Calculus problem #2206

To find our limits of integration, we must find where the curves intersect, so we set the two equations equal to each other. $$x^2=x^3-2x$$ $$x^3-2x-x^2=0$$ $$x(x+1)(x-2)=0$$ $$x=-1, \, 0,\, 2.$$ On the interval $(-1,0)$ , $x^3-2x>x^2$ , and on the interval $(0,2)$ , $x^2>x^3-2x$ , so the area is given by $$\int {-1}^{0} \left(x^3-2x-x^2\right) \, dx + \int 0^2 \left(x^2-x^3+2x\right) \, dx$$ $$=\left[\frac{1}{4}x^4 -x^2-\frac{1}{3}x^3\right] {-1}^0 + \left[\frac{1}{3}x^3 -\frac{1}{4}x^4+x^2 \right] 0^2$$ $$=\frac{37}{12} \approx \boxed{3.083}$$

First we need to know FROM where and TO where we are integrating.
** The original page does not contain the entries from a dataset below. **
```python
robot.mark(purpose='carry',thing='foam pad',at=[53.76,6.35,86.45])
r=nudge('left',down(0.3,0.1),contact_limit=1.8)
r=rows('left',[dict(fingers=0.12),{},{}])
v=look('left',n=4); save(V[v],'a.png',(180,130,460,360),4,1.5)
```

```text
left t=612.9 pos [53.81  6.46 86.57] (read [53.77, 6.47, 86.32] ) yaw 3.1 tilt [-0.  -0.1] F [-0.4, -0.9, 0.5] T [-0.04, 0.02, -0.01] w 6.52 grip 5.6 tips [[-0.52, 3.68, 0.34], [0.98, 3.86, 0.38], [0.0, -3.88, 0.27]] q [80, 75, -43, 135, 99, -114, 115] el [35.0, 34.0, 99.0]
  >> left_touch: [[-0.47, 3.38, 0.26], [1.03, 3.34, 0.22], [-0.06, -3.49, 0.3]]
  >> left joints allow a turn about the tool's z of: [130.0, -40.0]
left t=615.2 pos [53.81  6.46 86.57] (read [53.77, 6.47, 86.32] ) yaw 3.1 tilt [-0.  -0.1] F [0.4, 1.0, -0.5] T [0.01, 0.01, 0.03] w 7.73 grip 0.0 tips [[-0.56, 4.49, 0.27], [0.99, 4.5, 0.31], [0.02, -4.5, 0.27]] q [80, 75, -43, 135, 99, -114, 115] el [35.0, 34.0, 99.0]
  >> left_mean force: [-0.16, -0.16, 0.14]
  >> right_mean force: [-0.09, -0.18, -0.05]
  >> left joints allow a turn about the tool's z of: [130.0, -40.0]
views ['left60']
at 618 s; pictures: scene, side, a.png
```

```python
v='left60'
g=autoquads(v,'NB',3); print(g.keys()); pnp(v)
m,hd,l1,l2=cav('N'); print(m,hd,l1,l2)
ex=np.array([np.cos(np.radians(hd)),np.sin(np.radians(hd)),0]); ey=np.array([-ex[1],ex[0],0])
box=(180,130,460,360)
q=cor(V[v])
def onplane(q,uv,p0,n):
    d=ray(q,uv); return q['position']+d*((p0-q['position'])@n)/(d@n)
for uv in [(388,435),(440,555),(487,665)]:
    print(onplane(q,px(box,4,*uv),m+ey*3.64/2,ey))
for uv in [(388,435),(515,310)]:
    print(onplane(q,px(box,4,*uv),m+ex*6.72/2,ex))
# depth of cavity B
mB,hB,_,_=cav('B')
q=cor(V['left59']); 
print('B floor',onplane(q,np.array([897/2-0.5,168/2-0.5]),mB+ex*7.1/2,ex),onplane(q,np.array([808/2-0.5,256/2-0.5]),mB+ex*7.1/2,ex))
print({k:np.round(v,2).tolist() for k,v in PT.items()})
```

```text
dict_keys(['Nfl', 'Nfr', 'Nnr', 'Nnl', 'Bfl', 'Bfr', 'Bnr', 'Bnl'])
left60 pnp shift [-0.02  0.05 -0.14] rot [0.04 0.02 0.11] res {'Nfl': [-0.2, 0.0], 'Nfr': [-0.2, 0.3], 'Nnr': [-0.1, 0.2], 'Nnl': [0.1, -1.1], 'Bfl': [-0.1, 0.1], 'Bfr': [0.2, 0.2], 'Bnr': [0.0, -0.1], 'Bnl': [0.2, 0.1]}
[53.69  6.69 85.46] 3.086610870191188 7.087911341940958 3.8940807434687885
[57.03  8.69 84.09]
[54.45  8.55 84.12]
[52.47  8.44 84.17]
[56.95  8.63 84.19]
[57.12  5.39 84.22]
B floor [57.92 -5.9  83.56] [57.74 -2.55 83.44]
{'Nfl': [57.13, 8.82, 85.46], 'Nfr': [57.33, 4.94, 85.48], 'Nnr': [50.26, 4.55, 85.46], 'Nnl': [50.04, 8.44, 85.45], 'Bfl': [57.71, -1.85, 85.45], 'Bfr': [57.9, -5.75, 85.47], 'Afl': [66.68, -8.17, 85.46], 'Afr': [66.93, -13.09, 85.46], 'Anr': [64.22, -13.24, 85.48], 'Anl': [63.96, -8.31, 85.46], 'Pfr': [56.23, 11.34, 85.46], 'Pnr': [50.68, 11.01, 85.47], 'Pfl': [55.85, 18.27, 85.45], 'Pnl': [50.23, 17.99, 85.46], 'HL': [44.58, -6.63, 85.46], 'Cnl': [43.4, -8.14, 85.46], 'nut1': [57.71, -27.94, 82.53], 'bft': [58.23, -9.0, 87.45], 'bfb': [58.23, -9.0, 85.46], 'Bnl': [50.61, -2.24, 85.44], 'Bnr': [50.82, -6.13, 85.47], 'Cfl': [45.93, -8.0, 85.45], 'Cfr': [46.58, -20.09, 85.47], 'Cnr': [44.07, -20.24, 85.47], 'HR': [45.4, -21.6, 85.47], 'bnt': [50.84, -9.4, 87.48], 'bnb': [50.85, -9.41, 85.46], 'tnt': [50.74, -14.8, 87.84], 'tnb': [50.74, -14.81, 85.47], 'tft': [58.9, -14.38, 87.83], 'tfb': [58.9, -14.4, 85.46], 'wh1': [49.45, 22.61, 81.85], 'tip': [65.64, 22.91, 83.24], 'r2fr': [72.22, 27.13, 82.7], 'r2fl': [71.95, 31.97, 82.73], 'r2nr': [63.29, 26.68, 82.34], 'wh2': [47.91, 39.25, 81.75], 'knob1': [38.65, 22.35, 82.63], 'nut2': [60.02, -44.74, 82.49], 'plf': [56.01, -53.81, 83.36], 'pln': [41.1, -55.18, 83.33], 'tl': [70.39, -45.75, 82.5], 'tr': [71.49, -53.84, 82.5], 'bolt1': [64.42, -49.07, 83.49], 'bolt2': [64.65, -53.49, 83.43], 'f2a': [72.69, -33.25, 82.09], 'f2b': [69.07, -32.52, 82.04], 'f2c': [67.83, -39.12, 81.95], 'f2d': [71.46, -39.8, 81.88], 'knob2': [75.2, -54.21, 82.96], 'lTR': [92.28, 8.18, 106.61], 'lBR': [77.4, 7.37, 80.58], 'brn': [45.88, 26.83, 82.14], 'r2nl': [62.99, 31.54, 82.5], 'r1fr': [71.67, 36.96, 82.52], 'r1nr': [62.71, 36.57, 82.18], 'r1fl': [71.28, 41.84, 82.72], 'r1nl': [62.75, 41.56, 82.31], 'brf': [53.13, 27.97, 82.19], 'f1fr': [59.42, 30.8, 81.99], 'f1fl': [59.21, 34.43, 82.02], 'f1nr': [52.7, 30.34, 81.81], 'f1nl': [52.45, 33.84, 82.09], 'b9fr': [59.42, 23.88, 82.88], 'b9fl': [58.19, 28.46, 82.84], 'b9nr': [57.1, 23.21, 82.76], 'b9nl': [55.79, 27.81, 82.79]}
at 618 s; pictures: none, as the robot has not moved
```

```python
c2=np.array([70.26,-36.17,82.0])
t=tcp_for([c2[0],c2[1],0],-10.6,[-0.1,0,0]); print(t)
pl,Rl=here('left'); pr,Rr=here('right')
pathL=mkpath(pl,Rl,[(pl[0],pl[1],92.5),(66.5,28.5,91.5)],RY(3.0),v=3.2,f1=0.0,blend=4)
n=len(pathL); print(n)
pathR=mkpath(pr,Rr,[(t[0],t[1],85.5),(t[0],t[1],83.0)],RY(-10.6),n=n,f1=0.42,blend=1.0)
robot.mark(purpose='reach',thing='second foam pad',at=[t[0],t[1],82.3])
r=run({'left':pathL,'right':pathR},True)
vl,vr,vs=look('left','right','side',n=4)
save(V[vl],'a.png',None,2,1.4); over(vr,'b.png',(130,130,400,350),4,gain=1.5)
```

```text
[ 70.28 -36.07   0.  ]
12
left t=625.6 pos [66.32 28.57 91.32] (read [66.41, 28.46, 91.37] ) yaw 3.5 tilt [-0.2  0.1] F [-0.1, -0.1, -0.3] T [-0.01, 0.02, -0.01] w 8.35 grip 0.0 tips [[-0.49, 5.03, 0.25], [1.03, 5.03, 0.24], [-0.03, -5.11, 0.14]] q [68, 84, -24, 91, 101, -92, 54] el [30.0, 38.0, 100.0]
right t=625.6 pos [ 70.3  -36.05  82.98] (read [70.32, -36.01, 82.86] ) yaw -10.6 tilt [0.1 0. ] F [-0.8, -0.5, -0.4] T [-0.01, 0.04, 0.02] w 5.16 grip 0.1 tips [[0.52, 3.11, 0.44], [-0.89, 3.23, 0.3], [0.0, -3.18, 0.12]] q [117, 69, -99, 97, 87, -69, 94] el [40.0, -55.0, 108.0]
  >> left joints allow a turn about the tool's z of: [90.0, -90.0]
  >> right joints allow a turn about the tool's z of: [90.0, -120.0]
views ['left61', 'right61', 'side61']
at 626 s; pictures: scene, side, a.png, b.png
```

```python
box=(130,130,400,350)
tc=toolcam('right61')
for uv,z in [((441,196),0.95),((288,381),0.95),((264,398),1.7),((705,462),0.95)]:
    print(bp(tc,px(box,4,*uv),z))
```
In other words, we need to know where those two curves meet:

$x^{2} = x^{3} - 2x \Rightarrow x = 0, x = -1, x = 2$

Then observe that the curve $y = x^{3} - 2x$ takes higher values than the curve $y = x^{2}$ for $x < 0$ . Then

$\left |\int_{-1}^{0} (x^{3} - 2x - x^{2})dx \right | + \left |\int_{0}^{2} (x^{2} - x^{3} + 2x) \right | = \frac{5}{12} + \frac{8}{3} = \frac{111}{36} \cong 3.08$

is the value of the area between those two curves.